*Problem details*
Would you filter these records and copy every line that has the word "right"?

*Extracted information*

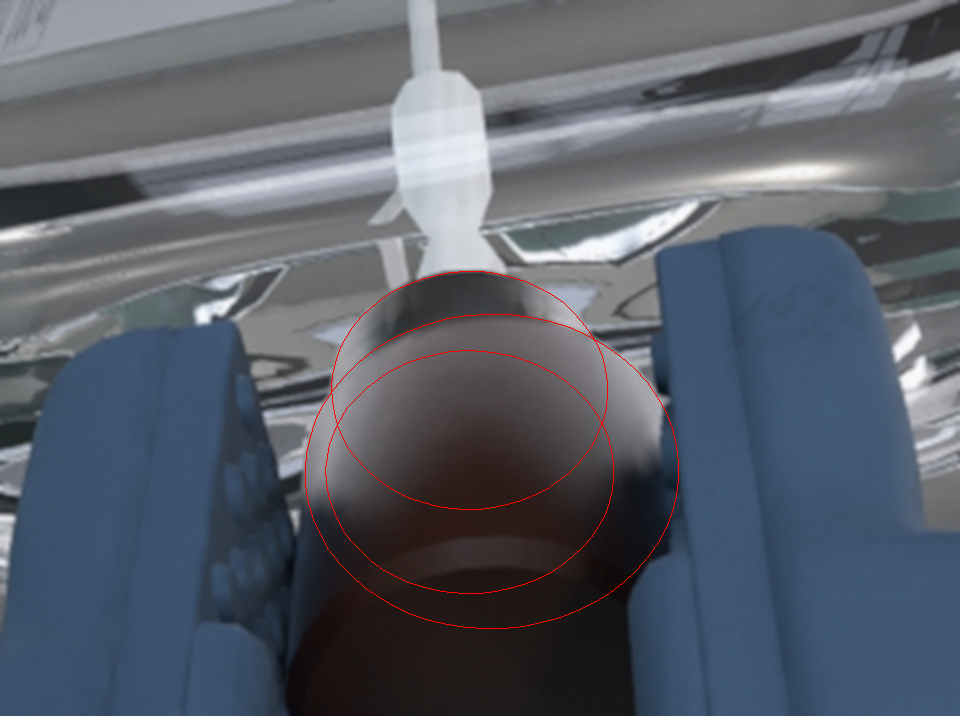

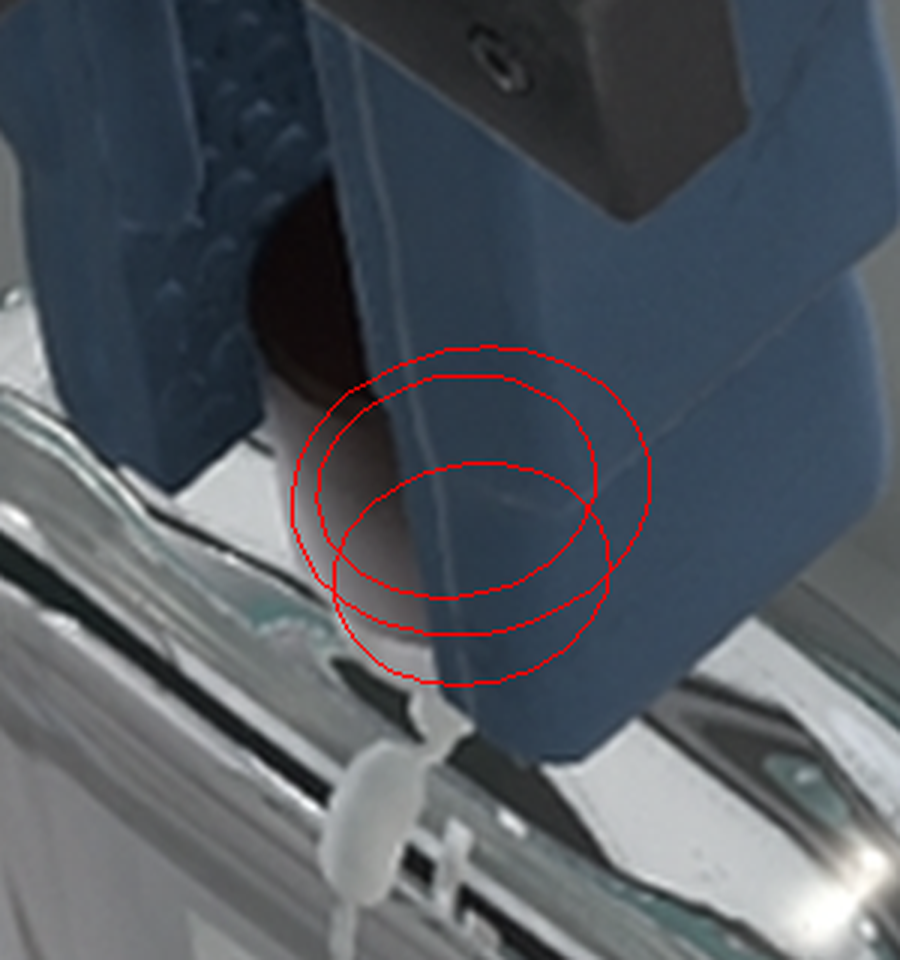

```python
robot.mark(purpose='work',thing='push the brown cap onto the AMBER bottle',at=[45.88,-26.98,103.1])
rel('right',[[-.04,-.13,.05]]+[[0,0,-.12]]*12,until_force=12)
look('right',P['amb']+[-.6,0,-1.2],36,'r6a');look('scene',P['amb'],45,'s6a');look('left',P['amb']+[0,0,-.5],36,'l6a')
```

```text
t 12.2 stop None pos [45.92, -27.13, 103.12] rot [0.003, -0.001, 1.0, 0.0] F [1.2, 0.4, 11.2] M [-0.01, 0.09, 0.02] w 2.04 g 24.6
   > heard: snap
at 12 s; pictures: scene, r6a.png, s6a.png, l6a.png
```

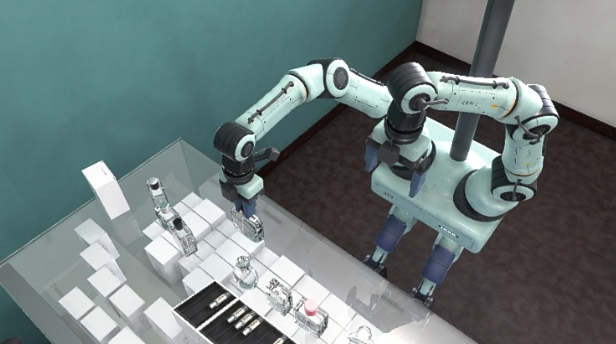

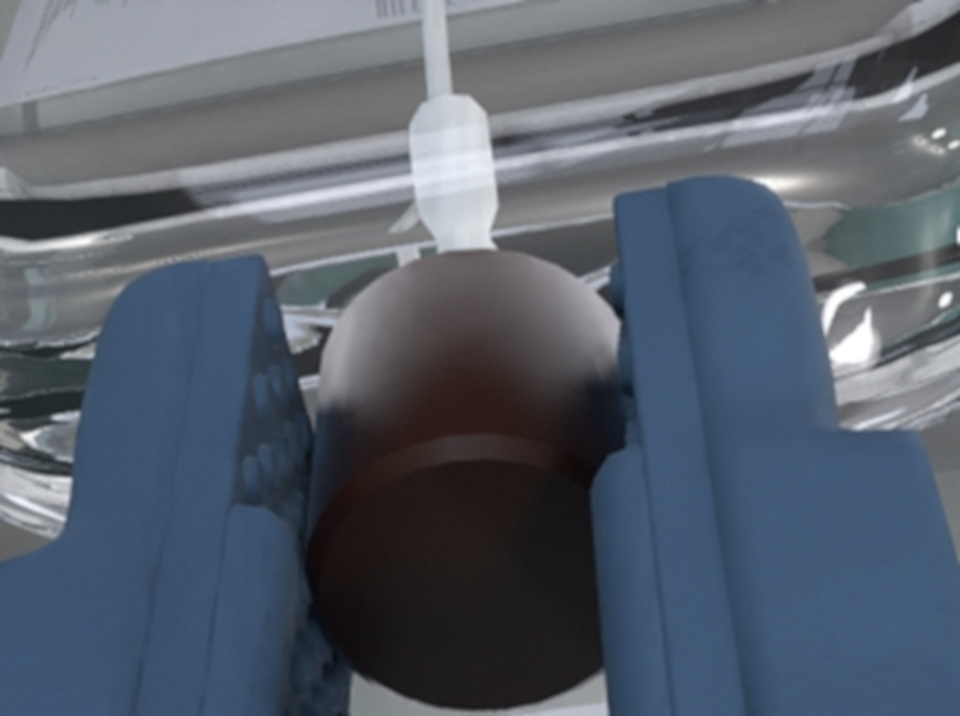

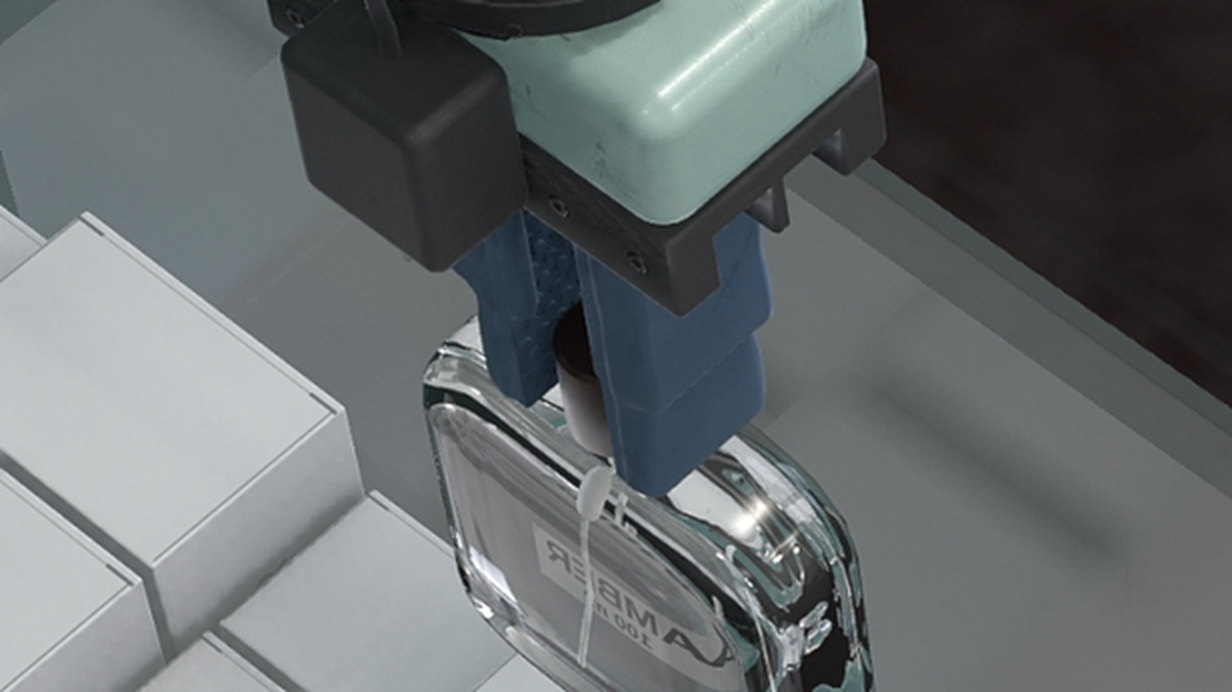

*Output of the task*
rel('right',[[-.04,-.13,.05]]+[[0,0,-.12]]*12,until_force=12)
look('right',P['amb']+[-.6,0,-1.2],36,'r6a');look('scene',P['amb'],45,'s6a');look('left',P['amb']+[0,0,-.5],36,'l6a')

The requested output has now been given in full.